However, now we would be right if we said the same as my grandmother, since current Mazatlán is made up of two very different cities: the Historic Center, contained between the Cathedral, the Angela Peralta theater and the Paseo de Olas Altas, and, separately for five kilometers of beaches and boardwalk, the new tourist city of the great towers, condominiums, marinas and golf course. They are so different that some tourists, after a week of timeshare, return to their land without knowing the happy nineteenth-century atmosphere of old Mazatlán.

I call "old" and not "old" to the Mazatlán of the Historic Center because this last word automatically invokes the pre-Hispanic or the colonial. Mazatlán has none of that. There were no indigenous or colonial settlements simply because there was no drinking water on this sporadic peninsula called in Nahuatl "Venados Place. Its identification as a human settlement more or less coincided with Independence, between 1810 and 1821. The commercial boom that later earned it its fame as "the Northwest Warehouse" did not begin until the 1930s, with the arrival of the first European merchants, mostly German. The Spanish arrived in the 1940s, after Mexico and Spain made peace in 1839.

From that moment the great commercial marine activity of Mazatlán began, first only with Europe and the Philippine Islands, but in the last third of the century, mainly with San Francisco. At that time the great constructions of the Historic Center were made and the tropical neoclassical style that characterizes our architecture was defined, a neoclassical less stretched out than that of the inland cities and more open to air and joy.

For its part, the new city, known as the "Golden Zone", is the daughter of the Second World War and the frenzied growth experienced by international tourism thanks to aeronautical advances and the prosperity generated by the new technological industries developed by the needs warlike.
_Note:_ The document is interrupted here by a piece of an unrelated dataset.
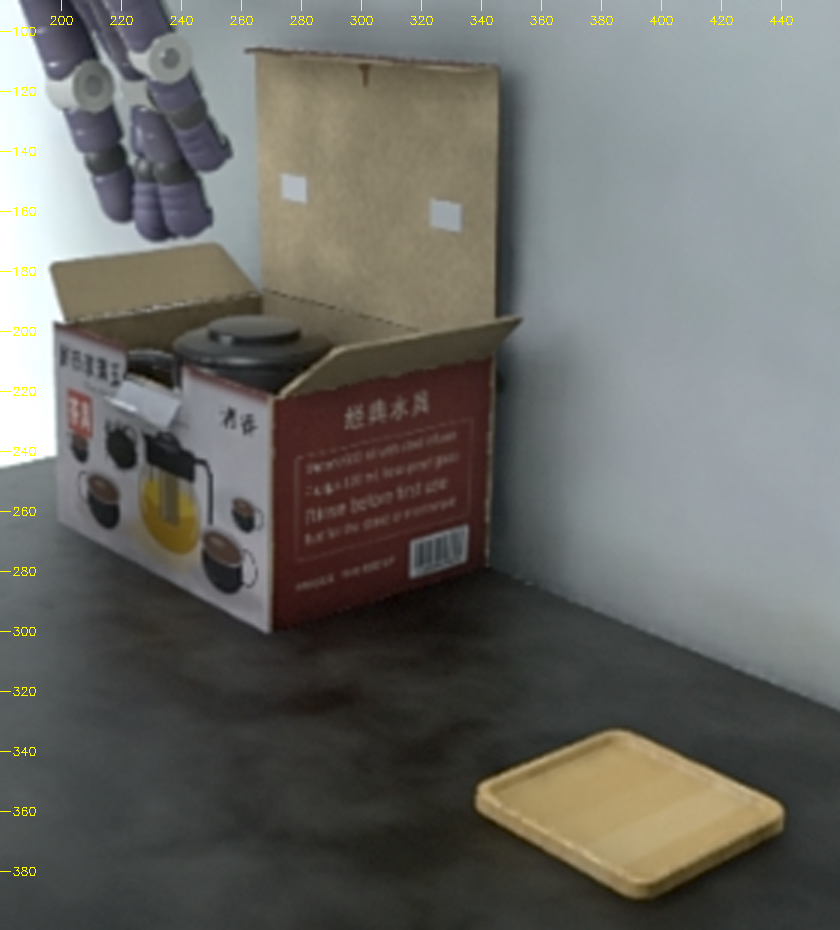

The immediate result was the creation and proliferation of exclusively tourist hotels and, preferably, on the seashore. Thus began the Hotel Playa, which was the first, on Las Gaviotas beach, six kilometers from where the old Mazatlán ended then. That hotel continues to thrive along with the multitude of more recent emulators, as well as exclusive residential subdivisions that attract not only foreigners but also Mazatlecos seeking the comforts and security of modern developments.

This growth, however, at one point threatened old Mazatlán with death. First slowly, then violently, it emptied it of population and services such as cinemas, clinics and legal offices, leaving only the old part of the city. By 1970, what is now the Historic Center had become a disaster zone, with entire blocks abandoned. In 1975, Cyclone Olivia tore the roof off the Angela Peralta Theater, which was soon turned into a jungle dominated by a gigantic ficus in the forum.

That's how polarized Mazatlán was when a group of Sinaloa enthusiasts began rebuilding the Historic Center to make it what it is today: an irresistible attraction for tourists who crowd the theater and restaurants in the area. That is why the unquestionable uniqueness of Mazatlán consists in being the only beach destination in all of Mexico that has a Historic Center with a life of its own and has continued since its foundation. This count.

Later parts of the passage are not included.